Mycoplasma genitalium was originally isolated from the urethra of two homosexual patients with non-gonococcal urethritis . Although subsequent studies suggested organisms were present in urogenital tracts of male and female patients , few further isolations of the mycoplasma have been reported. This lack of isolation is most likely because the organism is too fastidious to grow in present culture environments. The organism, along with M. pneumoniae was later identified in throat specimens from patients with respiratory diseases, suggesting that the respiratory tract could also be a primary site of infection for M. genitalium. Recently, both of these two closely related mycoplasmas were isolated in mixture from synovial fluid . Studies also showed infection of M. genitalium may be associated with development of acute non-gonococcal urethritis (NGU) [5–7]. Interest in M. genitalium increased following a report from Luc Montagnier and associates detecting the organism by PCR in blood of one patient with AIDS . The finding suggested there might be higher incidence of systemic infection by M. genitalium in HIV-infected patients with AIDS. However presently, prevalence of the microbe in various AIDS risk groups and in the healthy general population is still largely unclear.
In order to study distribution, scope of infection, mode of transmission of M. genitalium, and the possible disease processes associated with its infection, a serological test capable of detecting evidence of infection by the organism with high sensitivity is needed. Most importantly, the test must adequately differentiate with high specificity M. genitalium from other mycoplasmas, especially M. pneumoniae which shares many M. genitalium antigenic properties [9–12]. Many individuals may have significant antibody titers to M. pneumoniae due to previous exposure to this common respiratory pathogen. A good assay should measure antibodies reacting specifically with M. genitalium, but not M. pneumoniae cross-reacting antibodies.
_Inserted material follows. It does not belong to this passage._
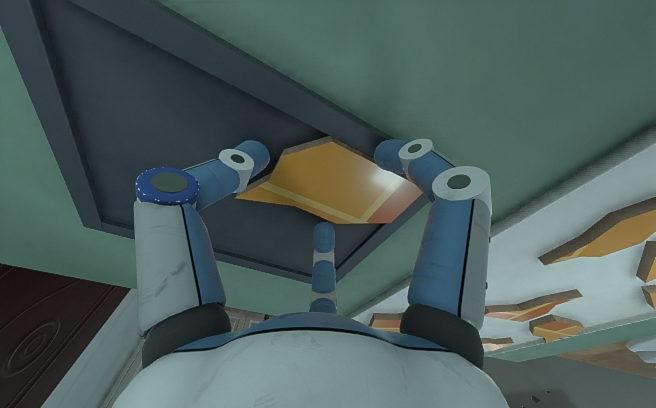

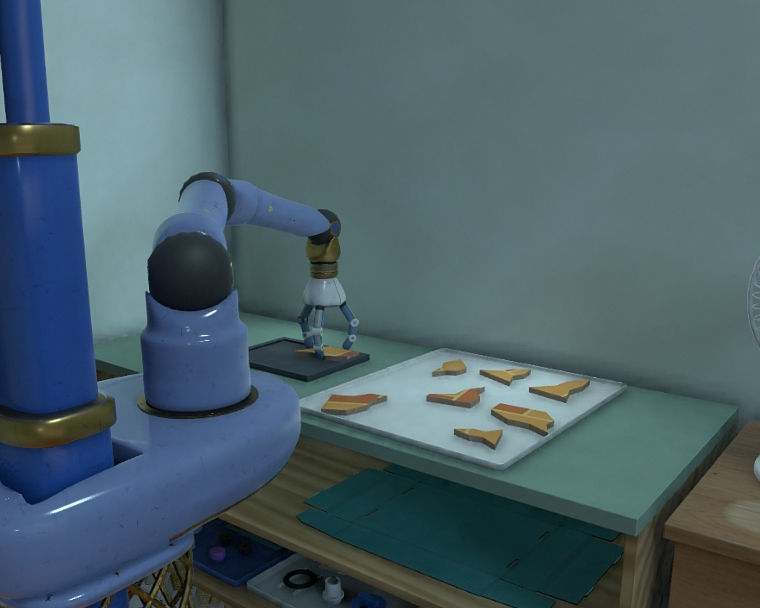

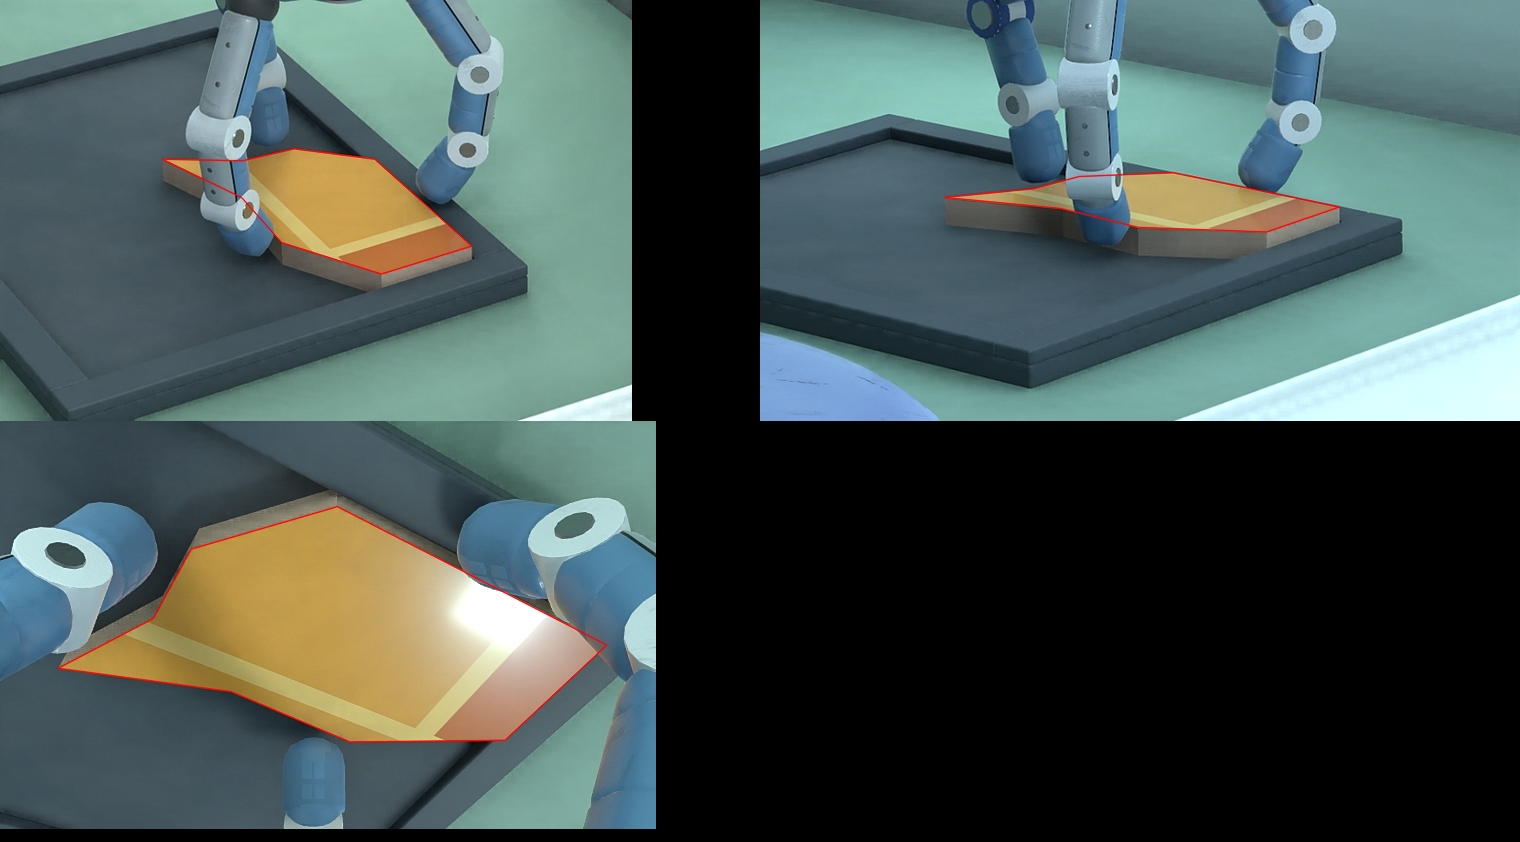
Mycoplasmal lipid-associated membrane proteins (LAMPs) and adhesin proteins are exposed on the cell surface [13–17], highly antigenic , and are likely important immunogenic targets for hosts' responses in mycoplasmal infections . Antibodies to LAMP antigens of each individual species of Mycoplasma are apparently highly species-specific and do not cross-react with those of other species. Thus, mycoplasmal LAMPs have been used as the target antigens with a high degree of specificity in serological assays detecting M. penetrans, M. salivarium, or M. pirum-specific antibodies in serum samples from patients with a wide spectrum of clinical illness [19, 20].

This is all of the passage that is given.